- Hertz shares have rebounded from the lows after entering bankruptcy resolution, and investor confidence has been gaining momentum despite knowing that shares could be worthless.
- The US bankruptcy court had given nod to the company to raise additional capital through selling shares.
- Hertz has disclosed credit obligations of around $19 billion in a latest regulatory filing.
Hertz Global Holdings Inc.
Something dramatic happened in the US on 12 June 2020. Hertz, a car rental fleet company, was given permission to sell stock worth $1 billion even after entering Bankruptcy Chapter 11 in late May. Hertz saw its stock price surge ~10x from its recent low of $0.56 on 26 May 2020, to hit $5.53 on 8 June and eventually settled at $2.83 on 12 June.
Image by Tumisu from Pixabay
As per the regulatory filing, the debtors have applied for an emergency motion to enter into an emergency open market sale agreement with Jefferies LLC (agent), under which the company, at its discretion, may sell stocks worth $1 billion.
The court agreed that the company might enter into an agreement with the agent to sell stocks of up to $1 billion, but the agreement was not finalised as of last Friday.
Hertz is also facing regulatory hurdles from the New York Stock Exchange, that is seeking to delist the company. The stock exchange has commenced proceeding against the company, and a hearing is due with respect to the delisting of the stock from NYSE.
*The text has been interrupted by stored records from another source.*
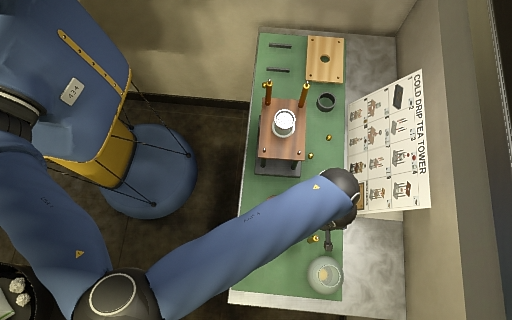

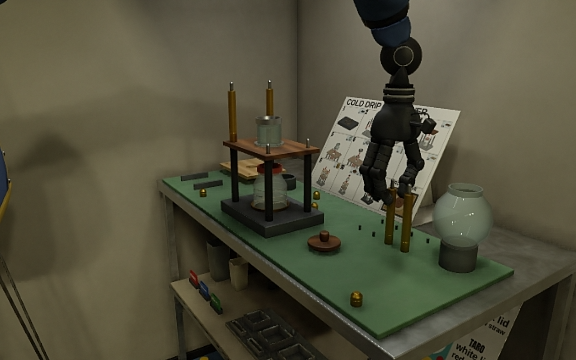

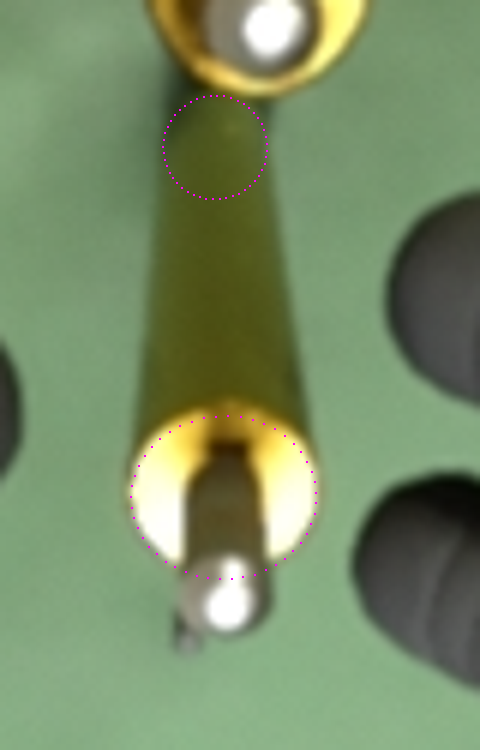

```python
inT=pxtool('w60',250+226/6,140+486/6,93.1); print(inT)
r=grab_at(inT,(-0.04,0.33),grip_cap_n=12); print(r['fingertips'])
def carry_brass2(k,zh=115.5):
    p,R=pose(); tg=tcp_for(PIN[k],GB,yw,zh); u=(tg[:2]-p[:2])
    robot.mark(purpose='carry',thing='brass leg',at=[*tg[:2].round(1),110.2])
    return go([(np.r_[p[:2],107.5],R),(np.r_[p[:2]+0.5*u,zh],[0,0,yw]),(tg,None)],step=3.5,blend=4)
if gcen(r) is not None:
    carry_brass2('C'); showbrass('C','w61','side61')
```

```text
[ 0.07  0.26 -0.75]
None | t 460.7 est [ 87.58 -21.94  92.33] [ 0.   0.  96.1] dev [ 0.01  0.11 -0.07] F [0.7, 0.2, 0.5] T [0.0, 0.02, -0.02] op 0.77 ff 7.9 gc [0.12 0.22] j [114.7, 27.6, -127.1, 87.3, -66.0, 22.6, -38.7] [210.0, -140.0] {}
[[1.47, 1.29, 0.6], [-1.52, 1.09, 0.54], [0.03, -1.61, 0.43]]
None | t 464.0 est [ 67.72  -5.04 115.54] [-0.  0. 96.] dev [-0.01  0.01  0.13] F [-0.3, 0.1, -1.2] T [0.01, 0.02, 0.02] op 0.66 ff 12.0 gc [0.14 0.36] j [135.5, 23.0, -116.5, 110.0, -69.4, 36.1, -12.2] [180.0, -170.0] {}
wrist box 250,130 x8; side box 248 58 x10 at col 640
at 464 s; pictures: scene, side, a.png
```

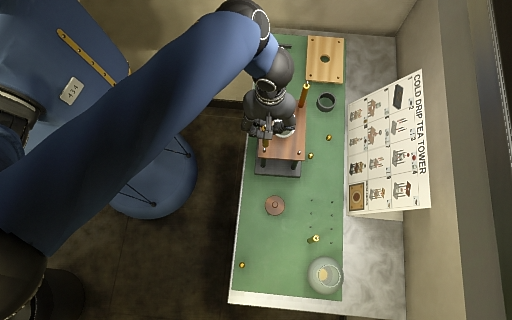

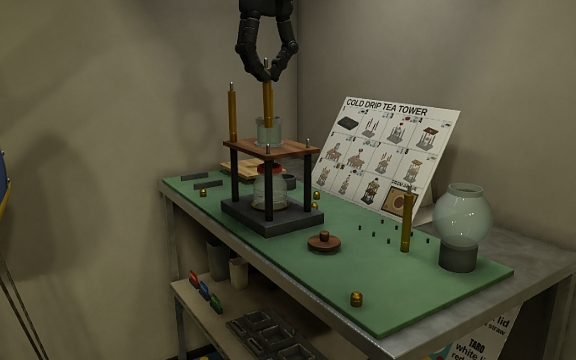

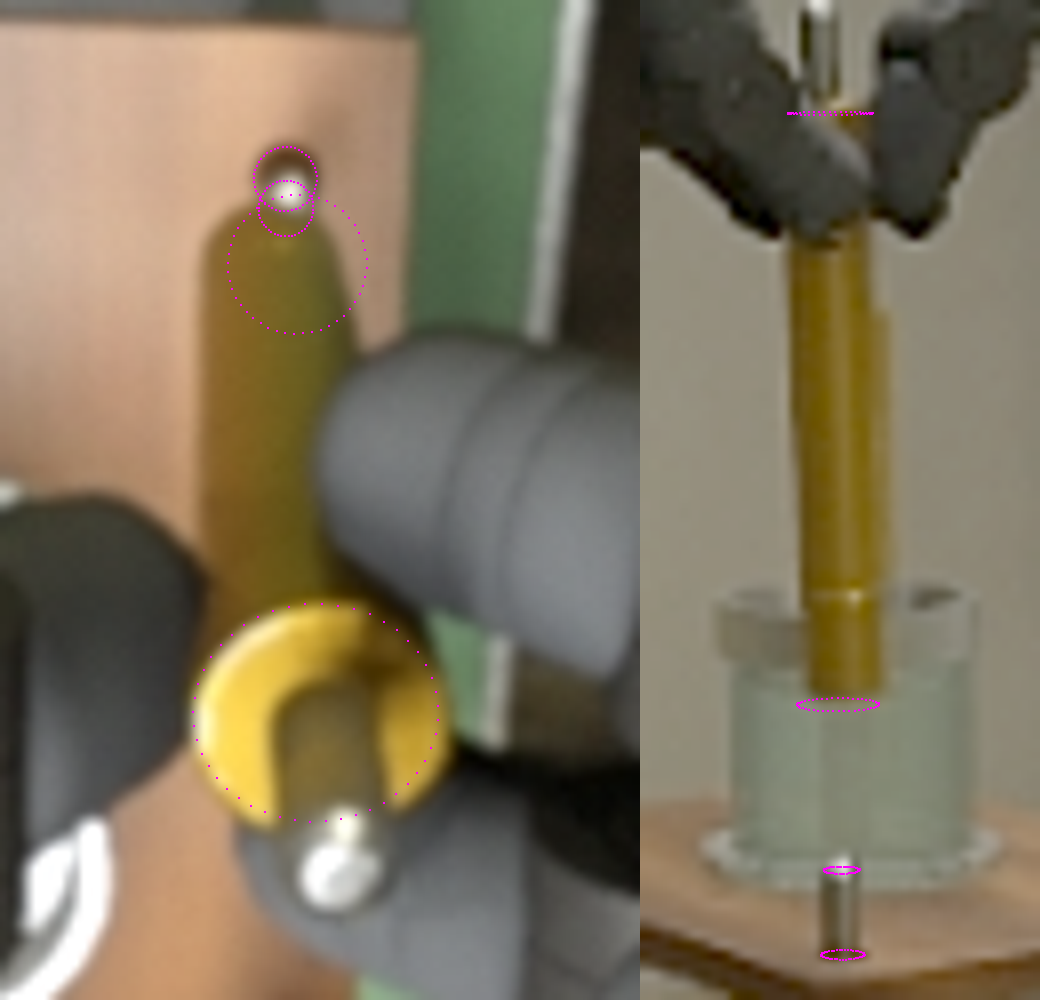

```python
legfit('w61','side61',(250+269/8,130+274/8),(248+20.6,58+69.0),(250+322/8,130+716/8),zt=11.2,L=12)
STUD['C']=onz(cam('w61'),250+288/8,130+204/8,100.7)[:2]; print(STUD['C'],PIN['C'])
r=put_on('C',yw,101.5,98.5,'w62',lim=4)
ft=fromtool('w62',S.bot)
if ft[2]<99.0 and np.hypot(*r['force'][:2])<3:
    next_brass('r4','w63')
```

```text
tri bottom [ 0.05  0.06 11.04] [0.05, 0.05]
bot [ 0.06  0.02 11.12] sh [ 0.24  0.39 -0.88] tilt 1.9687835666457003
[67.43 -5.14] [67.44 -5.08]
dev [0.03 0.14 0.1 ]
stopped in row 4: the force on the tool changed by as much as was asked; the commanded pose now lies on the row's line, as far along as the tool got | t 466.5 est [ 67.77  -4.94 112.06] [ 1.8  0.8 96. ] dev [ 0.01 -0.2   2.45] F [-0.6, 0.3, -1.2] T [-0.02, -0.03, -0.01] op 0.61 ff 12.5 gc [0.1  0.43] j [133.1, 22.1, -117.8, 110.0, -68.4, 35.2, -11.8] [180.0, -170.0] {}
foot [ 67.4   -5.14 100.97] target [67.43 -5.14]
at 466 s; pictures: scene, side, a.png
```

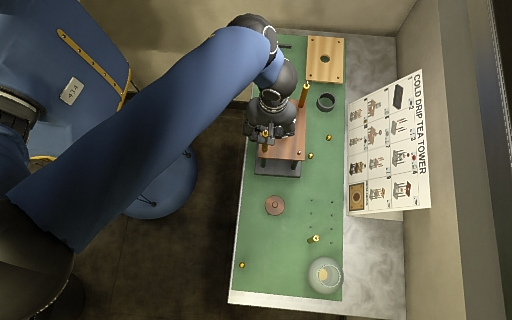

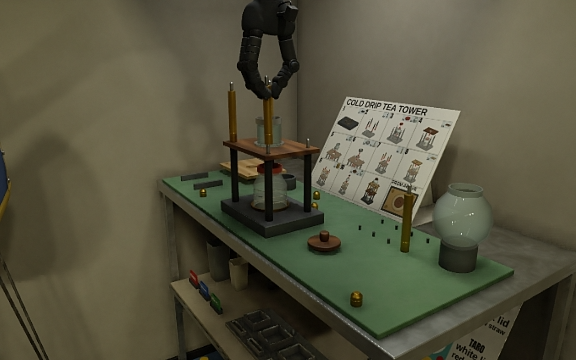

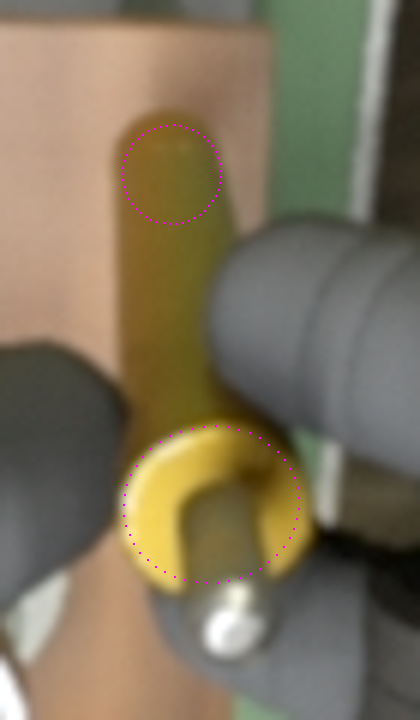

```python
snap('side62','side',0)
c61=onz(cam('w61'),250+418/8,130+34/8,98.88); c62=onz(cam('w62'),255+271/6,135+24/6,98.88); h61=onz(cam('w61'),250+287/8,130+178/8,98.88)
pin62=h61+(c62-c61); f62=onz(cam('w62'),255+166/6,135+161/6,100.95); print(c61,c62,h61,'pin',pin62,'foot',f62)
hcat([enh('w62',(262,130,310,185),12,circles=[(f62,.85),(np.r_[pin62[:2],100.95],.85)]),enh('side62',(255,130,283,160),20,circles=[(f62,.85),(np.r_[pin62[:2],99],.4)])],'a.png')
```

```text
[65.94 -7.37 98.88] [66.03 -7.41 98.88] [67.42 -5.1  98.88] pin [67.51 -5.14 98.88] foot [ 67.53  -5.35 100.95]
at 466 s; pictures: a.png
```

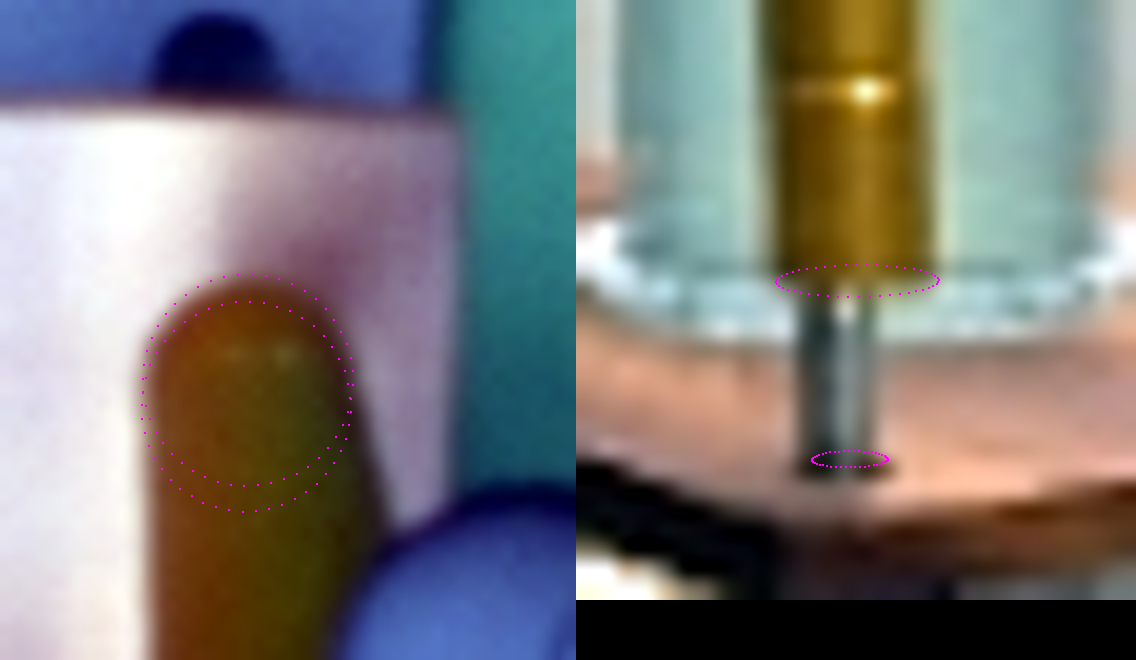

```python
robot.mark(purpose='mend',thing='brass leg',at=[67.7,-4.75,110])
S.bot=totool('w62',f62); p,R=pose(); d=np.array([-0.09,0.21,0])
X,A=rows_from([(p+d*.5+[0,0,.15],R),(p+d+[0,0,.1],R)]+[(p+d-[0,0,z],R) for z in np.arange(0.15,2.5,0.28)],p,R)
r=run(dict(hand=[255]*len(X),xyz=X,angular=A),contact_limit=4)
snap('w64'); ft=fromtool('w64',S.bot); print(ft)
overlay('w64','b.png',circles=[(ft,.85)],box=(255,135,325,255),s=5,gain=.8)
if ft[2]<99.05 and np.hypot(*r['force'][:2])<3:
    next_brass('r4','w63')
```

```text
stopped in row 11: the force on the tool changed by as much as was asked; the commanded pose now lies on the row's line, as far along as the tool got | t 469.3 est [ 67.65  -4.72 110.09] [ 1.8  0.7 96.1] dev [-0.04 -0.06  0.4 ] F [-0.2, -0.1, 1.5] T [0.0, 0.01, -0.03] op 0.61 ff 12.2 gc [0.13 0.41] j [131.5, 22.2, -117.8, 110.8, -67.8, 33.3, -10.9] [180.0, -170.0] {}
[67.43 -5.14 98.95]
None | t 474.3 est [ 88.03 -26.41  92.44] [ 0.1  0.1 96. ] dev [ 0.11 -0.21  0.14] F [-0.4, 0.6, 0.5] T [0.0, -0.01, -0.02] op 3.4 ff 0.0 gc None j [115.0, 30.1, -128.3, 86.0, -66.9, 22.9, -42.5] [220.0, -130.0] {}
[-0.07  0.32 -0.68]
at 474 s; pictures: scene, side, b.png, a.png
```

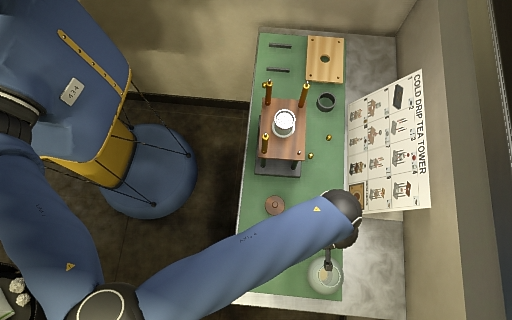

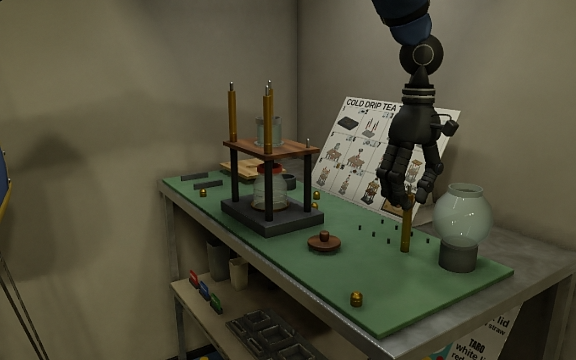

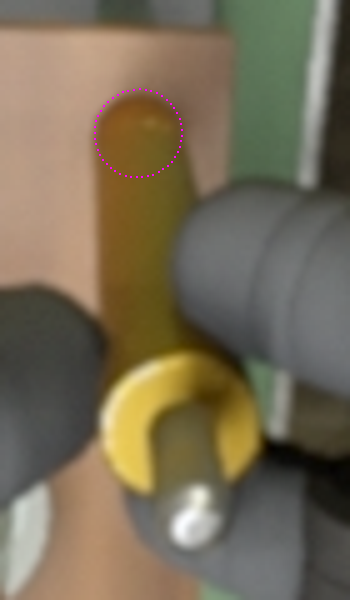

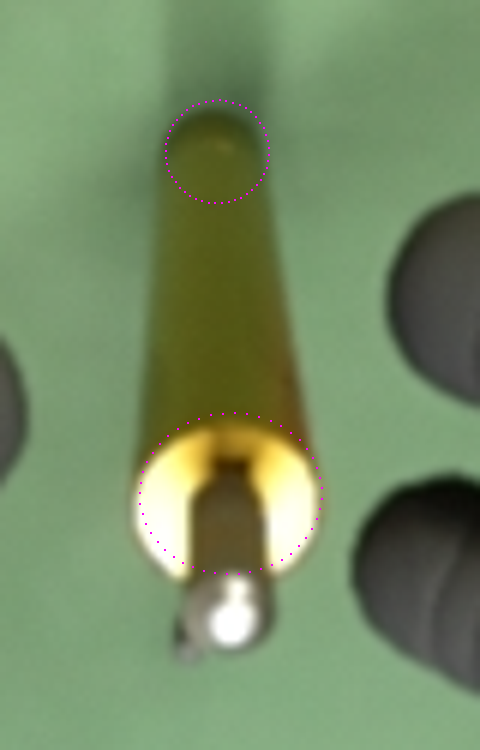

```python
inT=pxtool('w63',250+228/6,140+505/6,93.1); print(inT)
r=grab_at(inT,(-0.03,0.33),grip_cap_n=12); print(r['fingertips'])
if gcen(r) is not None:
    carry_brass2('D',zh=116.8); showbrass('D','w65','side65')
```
Century-Old Company Goes Belly Up!
After being in business for a century, on 22 May 2020, Hertz announced that certain US and Canadian subsidiaries have voluntarily filed for Chapter 11 Bankruptcy. COVID-19 has disrupted the travel sector that has caused substantial deterioration in the business.
Hertz has experienced a decline in revenues and future bookings. Although it moved to preserve cash flows, the uncertainty around the recovery in the travel sector forced the management to initiate the bankruptcy process.
Image by Simon Hill from Pixabay
Its principal international operating regions that include Australia, New Zealand and Europe, as well as franchise locations, were not included in the bankruptcy proceedings. Hertz’s business continues to trade with all services currently operating.
The company was carrying cash of over $1 billion at the time of filing for bankruptcy that would enable the business to continue offering its services. However, it was also said that the business might also seek to access additional capital, given the uncertainty around the COVID-19 crisis.
Retail Investors Punting on Hertz Shares
Since the company filed for bankruptcy in May, the stock has eroded wealth hitting a low of $0.56 on 26 May 2020. However, the stock has also registered tremendous gains after hitting that low on 26 May.
With the company filing for Chapter 11 it is assumed that the equity of the company might be potentially worthless. However, not everyone seems to buy this idea, as per the US media reports, Hertz shares have been trending on the popular retail investors’ platform Robinhood and are topping the charts as far as popularity of the stock goes amongst investors or should be say uninformed investors. However, Hertz believes the company is in compliance with security laws as long as public markets are informed about the risks.
Hertz a Trend Setter
Some experts are noting that the case could create a precedent for other bankruptcies to tap stock markets irrespective of the financial strain. Hertz, in its regulatory filing, disclosed debt of around $19 billion across various instruments and subsidiaries.
The company’s listed bonds continue to trade at significantly below their par value, and ordinary shareholders are last in the line to receive cash out of the bankruptcy process. Despite all of this, retail investors’ hype may have created the rally over the recent past.
Some say that it is like catching a falling knife, but it seems retail investors like to punt on falling knives. Day trading seems to be a thing to do as far as retail investors are concerned and promotions, ads induce these investors to make money quickly. With COVID-19 forcing many to work from home, people seem to have plenty of spare time to try their hands-on trading.
Since many are not able to visit casinos, the stock market has become a remote casino for many, or so it seems. But it comes with a considerable level of risk, and permanent loss of capital for shareholders is quite high when a business has entered bankruptcy.
Who knew a company that files for Chapter 11 could go on to raise capital by issuing shares to equity investors, when it is a given that the equity holder comes last in the ranking as far as the company’s obligation is concerned. Many seasoned investors are baffled by this development, while some have profited by taking a brave punt.